Ainsi le conflit familial constitue bien le socle du théâtre des origines, mais il y échappe souvent dans son histoire.


- Importance des enjeux du théâtre politique. Les grandes pièces de Corneille mettent en scène les appas du pouvoir (Suréna, Cinna et la question de l’exercice même de ce pouvoir), tout comme chez Shakespeare (Richard III, Hamlet, Antoine et Cléopâtre)
- La tragédie racinienne laisse bien souvent de côté la seule question du conflit familial pour présenter des héros dévorés par des passions qui les dépassent : Phèdre, Bérénice, Andromaque, autant de destins de femmes qui se débattent dans des conflits intérieurs à la mesure de leurs désirs ou de leur renoncement ou de leur fidélité érigée en devoir absolu. A l’opposé, dans les comédies de Marivaux, les jeux du travestissement, la mise à l’épreuve des sentiments, les inversions des classes sociales (maître/valet) dans ce seul but inscrivent le conflit dans une comédie de dupes. La mise en scène des stratégies amoureuses finit par mettre à jour les intentions profondes, donc l’échec, comme dans La Fausse suivante.
- L’épopée brechtienne vient aussi contredire ce présupposé avec Maître Puntila et son valet Matti, Grandeurs et misères du IIIème Reich, par exemple. Le conflit se développe dans le rapport du peuple au pouvoir qui veut soumettre celui-ci à ses exigences ; l’importance des réponses collectives façonne la dramaturgie même, comme dans Mère courage.
- Les conflits du monde, la transformation des sociétés, les tyrannies, les peuples déplacés, l’histoire des colonisations, les destins politiques individuels, les grandes figures héroïques ont nourri et nourrissent encore le théâtre.
- Le théâtre de Beckett ou celui de Ionesco dans sa forme la plus extrême oppose aussi un démenti au pur conflit d’ordre familial. Le langage y devient l’actant principal, et la notion de conflit disparaît au profit d’une humanité dépossédée de ses codes linguistiques habituels (Le monologue de Lucky dans En attendant Godot en est un exemple significatif, tout comme la longue tirade du pompier dans La Cantatrice chauve ; filiation oblige, les Tardieu, Dubillard, Novarina, Durif aujourd’hui explorent ces territoires nouveaux du dialogue avec un égal bonheur permettant en outre de renouveler un genre qui finit par s’user dans la répétition de ses ressorts traditionnels. Le « mécanisme du langage » a remplacé la machine théâtrale tout court. « La machine à dire », selon la formule de Novarina se retrouve dans Juste la fin du monde. Ainsi les personnages de Lagarce bousculent le rituel familial dans cette tentative éperdue de « dire, raconter ».
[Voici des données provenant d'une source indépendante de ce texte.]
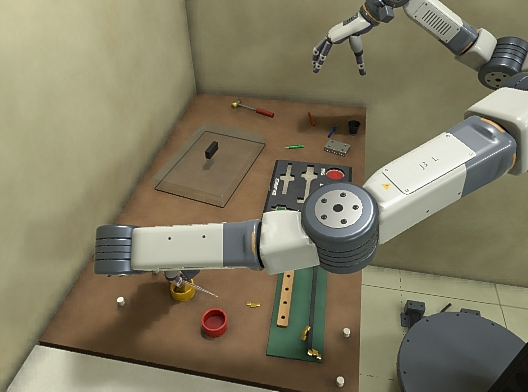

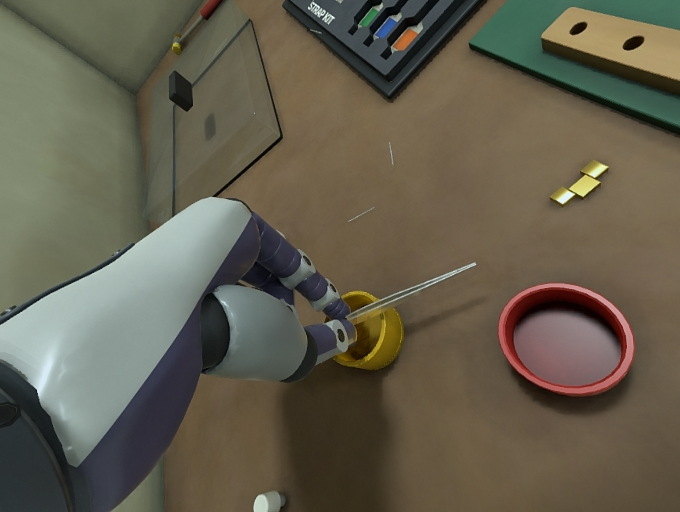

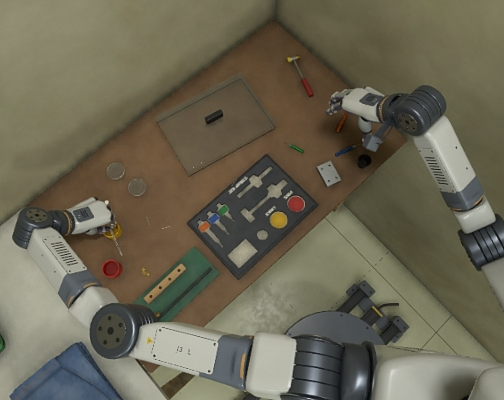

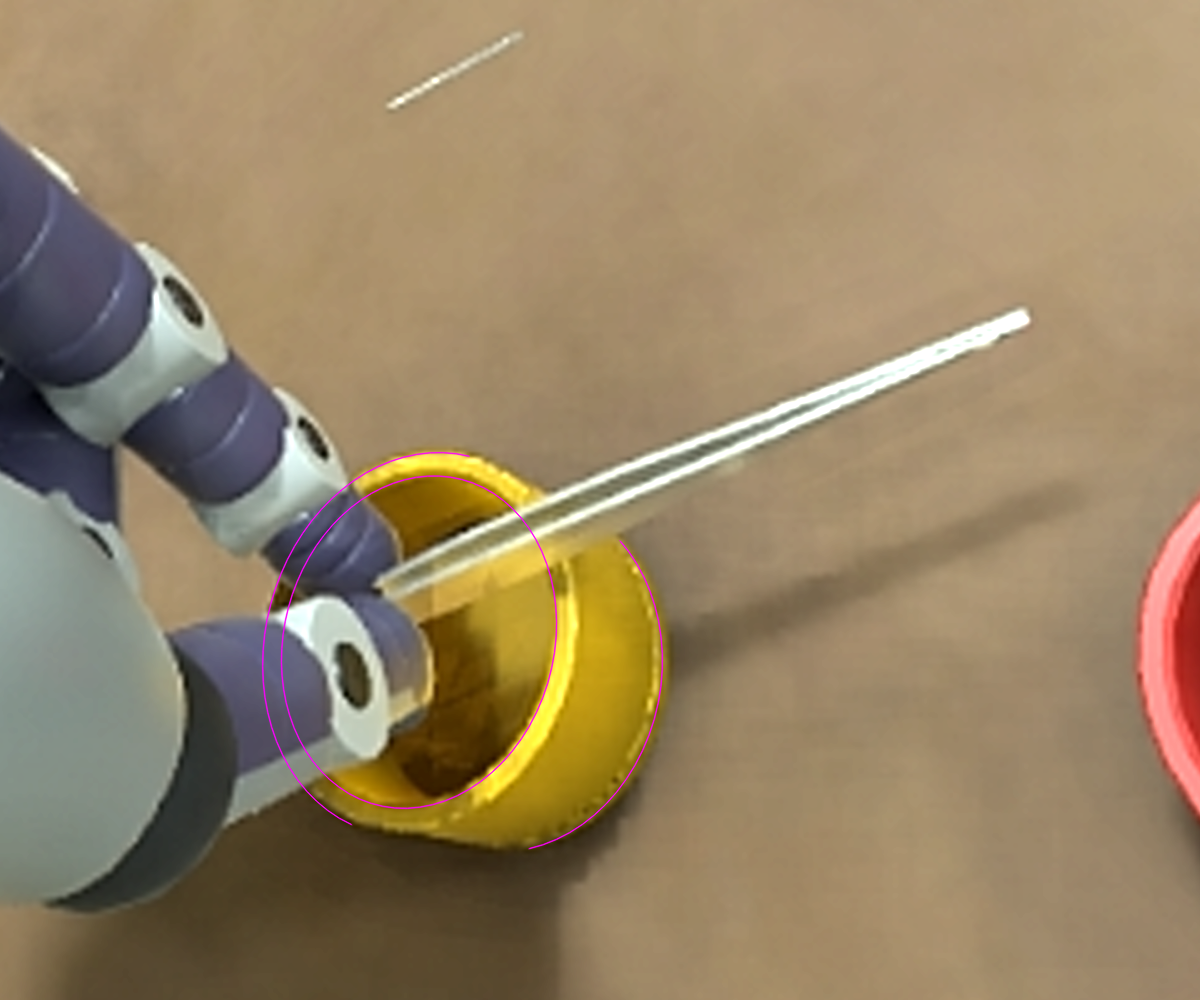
- La conclusion s’impose : ce n’est pas le conflit, fût-il uniquement familial, qui fonde la dramaturgie dans son ensemble, mais la manière dont le théâtre peut se servir éventuellement de la sphère privée pour jauger le monde, pour réinventer des personnages, reconstruire des identités. Mais à l’heure de l’éclatement de la notion même de famille, en tout cas en occident, la question de la survie de ce théâtre peut dès lors se poser. En ce cas, la pièce de Lagarce inaugure une synthèse inattendue et prometteuse par l’émergence de ce que J.-P Ryngaert appelle le « logodrame », « le drame du personnage et celui du langage », expérimenté par N. Sarraute.


III – L’invention


- Valoriser pour ce sujet le relevé et l’exploitation des frustrations et reproches de Suzanne (le départ inexpliqué de Louis, l’attente, son retour, son don d’écrivain, son affection pour les siens)
- Ne pas attendre des élèves qu’ils écrivent comme parlent les personnages de la pièce, ce qui serait un contresens !
- Valoriser une lettre au langage soutenu, très travaillé, littéraire, ce qui correspond à l’idée que Suzanne se fait du talent épistolaire de son frère
- Toute lettre qui donnera des explications au départ de Louis, qui pourrait faire allusion à son lourd secret, au choix de la destinataire (Suzanne) devenue pour le coup une sorte de confidente doit être valorisée.